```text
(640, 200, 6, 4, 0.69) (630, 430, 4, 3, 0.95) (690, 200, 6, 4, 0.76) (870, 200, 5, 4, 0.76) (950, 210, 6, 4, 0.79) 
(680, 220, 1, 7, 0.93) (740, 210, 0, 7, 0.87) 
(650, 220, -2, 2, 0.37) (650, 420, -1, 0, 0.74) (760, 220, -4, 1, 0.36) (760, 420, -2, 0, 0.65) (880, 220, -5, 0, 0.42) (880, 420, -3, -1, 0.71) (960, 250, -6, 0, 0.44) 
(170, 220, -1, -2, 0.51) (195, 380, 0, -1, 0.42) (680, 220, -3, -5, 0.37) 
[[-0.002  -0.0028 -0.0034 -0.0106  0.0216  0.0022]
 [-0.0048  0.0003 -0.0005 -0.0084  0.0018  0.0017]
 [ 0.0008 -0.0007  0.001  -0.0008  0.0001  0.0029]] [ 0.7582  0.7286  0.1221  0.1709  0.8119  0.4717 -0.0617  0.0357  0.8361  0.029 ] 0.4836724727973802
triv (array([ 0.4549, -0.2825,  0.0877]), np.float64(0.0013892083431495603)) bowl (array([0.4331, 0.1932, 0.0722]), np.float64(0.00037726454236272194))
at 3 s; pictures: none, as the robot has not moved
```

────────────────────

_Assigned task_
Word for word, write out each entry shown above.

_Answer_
```text
(640, 200, 6, 4, 0.69) (630, 430, 4, 3, 0.95) (690, 200, 6, 4, 0.76) (870, 200, 5, 4, 0.76) (950, 210, 6, 4, 0.79) 
(680, 220, 1, 7, 0.93) (740, 210, 0, 7, 0.87) 
(650, 220, -2, 2, 0.37) (650, 420, -1, 0, 0.74) (760, 220, -4, 1, 0.36) (760, 420, -2, 0, 0.65) (880, 220, -5, 0, 0.42) (880, 420, -3, -1, 0.71) (960, 250, -6, 0, 0.44) 
(170, 220, -1, -2, 0.51) (195, 380, 0, -1, 0.42) (680, 220, -3, -5, 0.37) 
[[-0.002  -0.0028 -0.0034 -0.0106  0.0216  0.0022]
 [-0.0048  0.0003 -0.0005 -0.0084  0.0018  0.0017]
 [ 0.0008 -0.0007  0.001  -0.0008  0.0001  0.0029]] [ 0.7582  0.7286  0.1221  0.1709  0.8119  0.4717 -0.0617  0.0357  0.8361  0.029 ] 0.4836724727973802
triv (array([ 0.4549, -0.2825,  0.0877]), np.float64(0.0013892083431495603)) bowl (array([0.4331, 0.1932, 0.0722]), np.float64(0.00037726454236272194))
at 3 s; pictures: none, as the robot has not moved
```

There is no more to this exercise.